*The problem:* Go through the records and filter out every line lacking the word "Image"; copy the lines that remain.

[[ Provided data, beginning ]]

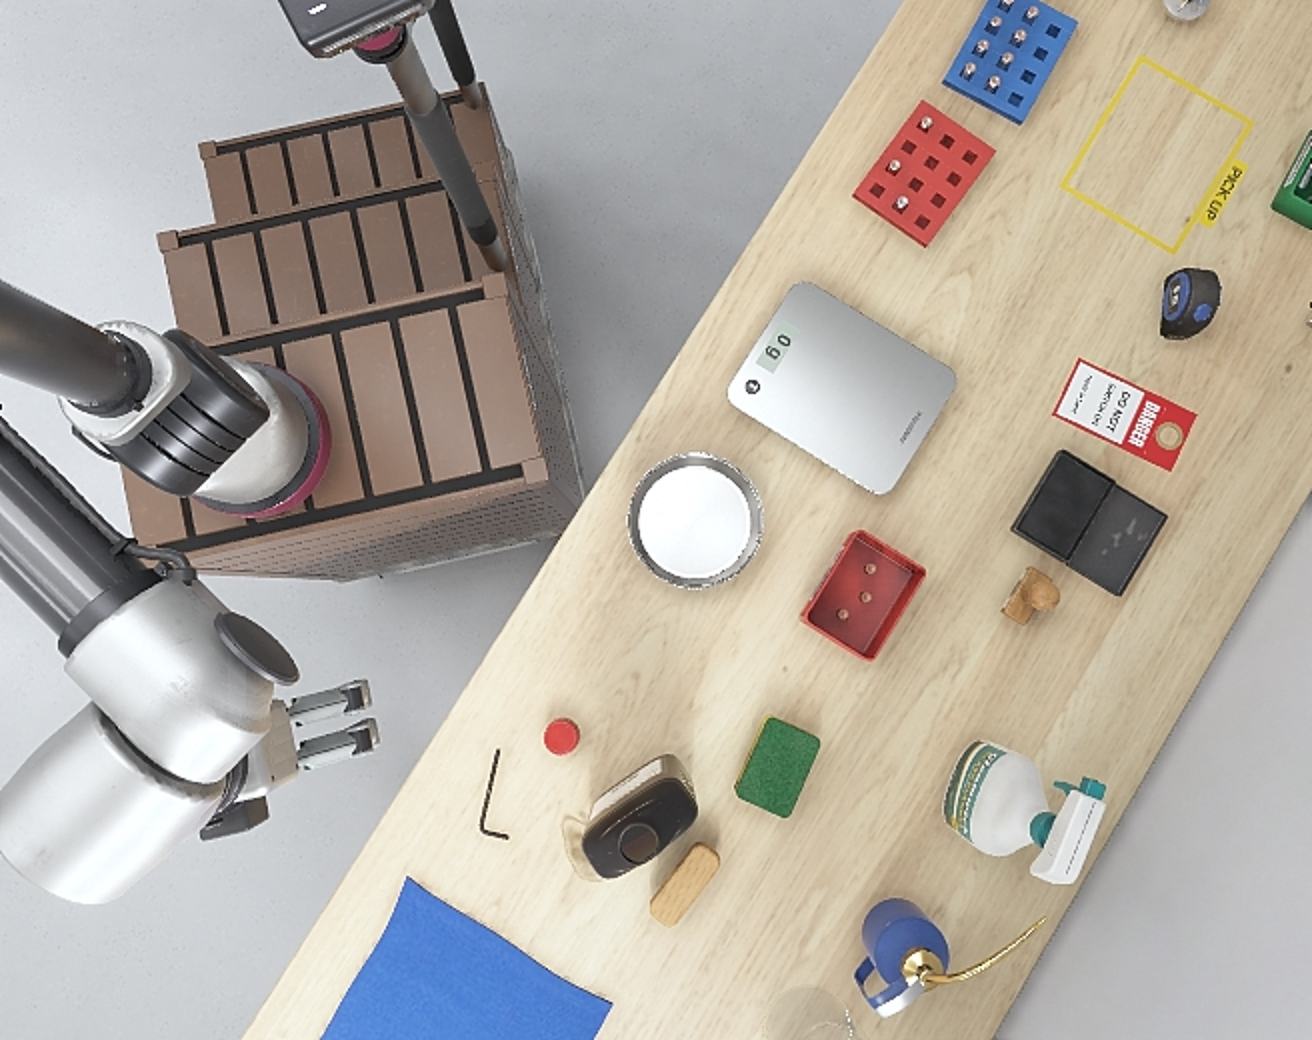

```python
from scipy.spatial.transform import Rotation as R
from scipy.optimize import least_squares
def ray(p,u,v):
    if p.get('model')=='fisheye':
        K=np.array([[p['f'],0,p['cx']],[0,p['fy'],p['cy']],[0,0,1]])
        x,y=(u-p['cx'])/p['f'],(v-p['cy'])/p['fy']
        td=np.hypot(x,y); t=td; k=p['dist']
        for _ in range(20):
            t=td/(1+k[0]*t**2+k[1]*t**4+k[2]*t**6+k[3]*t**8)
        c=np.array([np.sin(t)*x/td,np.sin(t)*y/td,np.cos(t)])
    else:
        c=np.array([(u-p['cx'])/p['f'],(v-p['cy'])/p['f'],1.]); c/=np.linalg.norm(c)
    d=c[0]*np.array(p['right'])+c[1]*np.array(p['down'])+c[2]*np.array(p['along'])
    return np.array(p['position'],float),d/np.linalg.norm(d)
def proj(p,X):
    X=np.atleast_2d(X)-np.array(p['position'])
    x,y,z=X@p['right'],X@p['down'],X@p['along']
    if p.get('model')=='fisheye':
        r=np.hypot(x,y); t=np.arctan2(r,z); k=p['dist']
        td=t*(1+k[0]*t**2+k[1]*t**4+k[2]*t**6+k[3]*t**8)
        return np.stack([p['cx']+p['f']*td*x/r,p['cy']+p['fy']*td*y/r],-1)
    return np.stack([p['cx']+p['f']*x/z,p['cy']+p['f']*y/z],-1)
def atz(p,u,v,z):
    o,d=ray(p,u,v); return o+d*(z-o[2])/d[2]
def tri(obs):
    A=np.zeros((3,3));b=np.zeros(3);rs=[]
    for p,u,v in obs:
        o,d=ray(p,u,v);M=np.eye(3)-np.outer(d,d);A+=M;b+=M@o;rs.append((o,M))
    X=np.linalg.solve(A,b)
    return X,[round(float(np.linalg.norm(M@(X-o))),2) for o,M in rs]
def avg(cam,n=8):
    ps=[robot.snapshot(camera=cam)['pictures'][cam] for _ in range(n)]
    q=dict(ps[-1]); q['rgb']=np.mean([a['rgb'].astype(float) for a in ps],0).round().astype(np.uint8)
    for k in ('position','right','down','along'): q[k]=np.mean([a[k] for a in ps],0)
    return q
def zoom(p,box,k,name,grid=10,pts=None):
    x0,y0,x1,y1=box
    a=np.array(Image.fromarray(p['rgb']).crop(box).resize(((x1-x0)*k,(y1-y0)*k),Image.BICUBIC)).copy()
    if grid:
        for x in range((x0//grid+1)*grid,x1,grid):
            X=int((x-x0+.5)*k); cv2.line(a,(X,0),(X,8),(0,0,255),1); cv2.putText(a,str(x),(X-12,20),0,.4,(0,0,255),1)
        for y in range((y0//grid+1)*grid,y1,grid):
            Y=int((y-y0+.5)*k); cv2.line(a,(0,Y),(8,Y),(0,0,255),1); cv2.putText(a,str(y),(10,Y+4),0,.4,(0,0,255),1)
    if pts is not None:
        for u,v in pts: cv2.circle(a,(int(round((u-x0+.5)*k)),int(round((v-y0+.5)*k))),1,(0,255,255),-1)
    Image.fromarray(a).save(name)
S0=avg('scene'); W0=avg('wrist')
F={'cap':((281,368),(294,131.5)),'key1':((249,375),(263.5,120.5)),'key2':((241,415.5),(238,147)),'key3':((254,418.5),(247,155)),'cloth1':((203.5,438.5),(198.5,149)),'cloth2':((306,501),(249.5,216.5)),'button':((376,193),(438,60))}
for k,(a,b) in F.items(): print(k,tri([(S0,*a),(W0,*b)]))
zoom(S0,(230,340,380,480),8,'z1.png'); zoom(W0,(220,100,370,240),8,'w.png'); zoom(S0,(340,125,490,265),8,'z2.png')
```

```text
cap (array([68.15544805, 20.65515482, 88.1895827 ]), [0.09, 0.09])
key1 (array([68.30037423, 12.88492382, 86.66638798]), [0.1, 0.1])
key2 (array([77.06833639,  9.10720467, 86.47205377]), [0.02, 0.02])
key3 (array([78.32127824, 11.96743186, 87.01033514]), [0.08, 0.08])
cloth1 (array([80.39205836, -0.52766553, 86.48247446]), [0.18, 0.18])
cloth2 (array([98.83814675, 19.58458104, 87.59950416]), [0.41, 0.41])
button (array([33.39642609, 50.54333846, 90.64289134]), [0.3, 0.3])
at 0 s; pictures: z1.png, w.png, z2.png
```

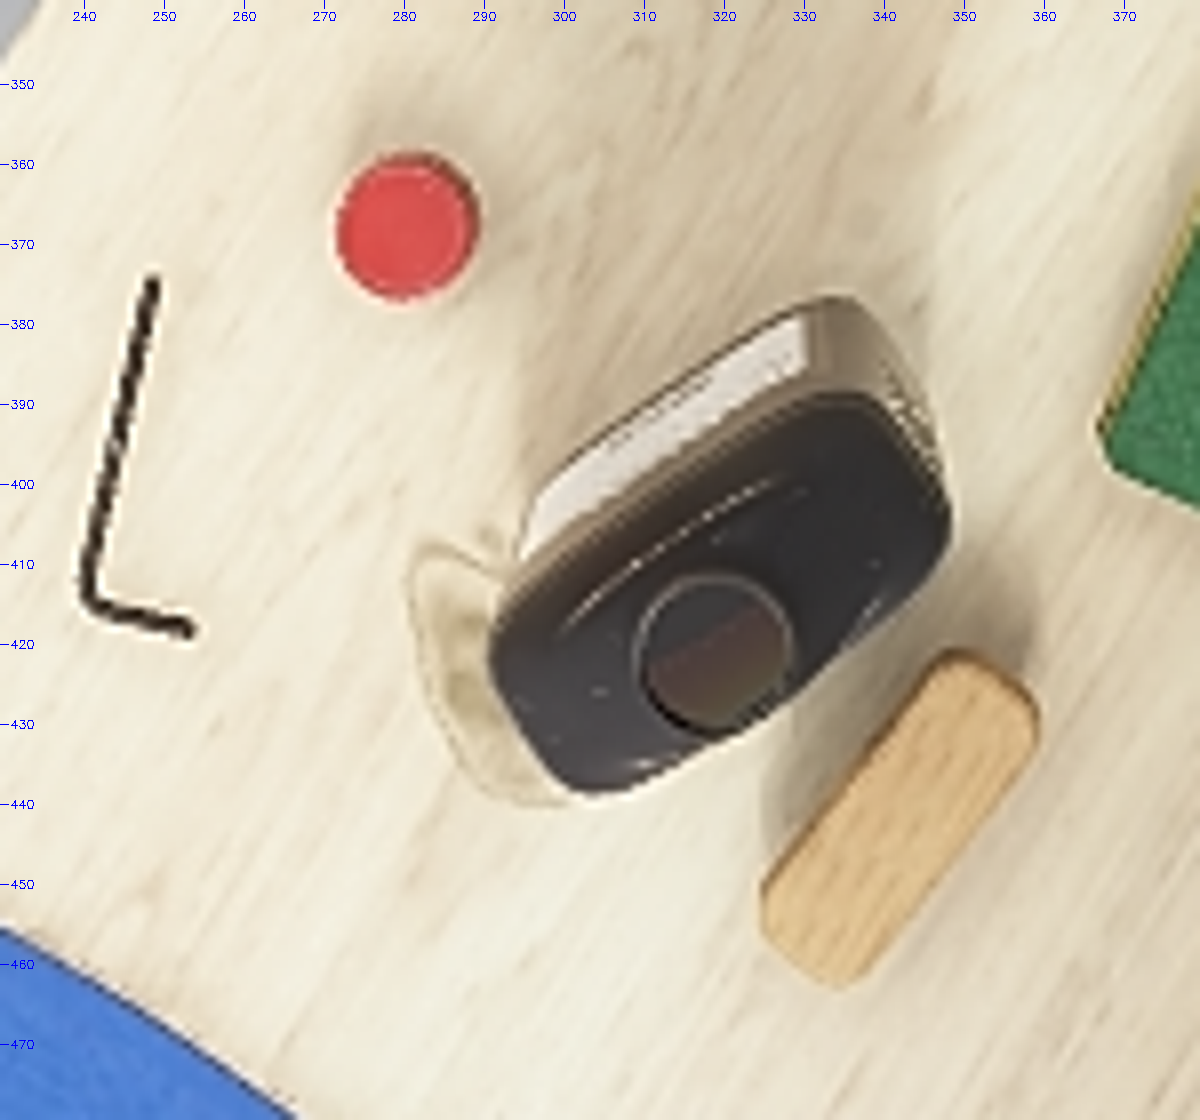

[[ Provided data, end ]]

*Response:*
    a=np.array(Image.fromarray(p['rgb']).crop(box).resize(((x1-x0)*k,(y1-y0)*k),Image.BICUBIC)).copy()
    Image.fromarray(a).save(name)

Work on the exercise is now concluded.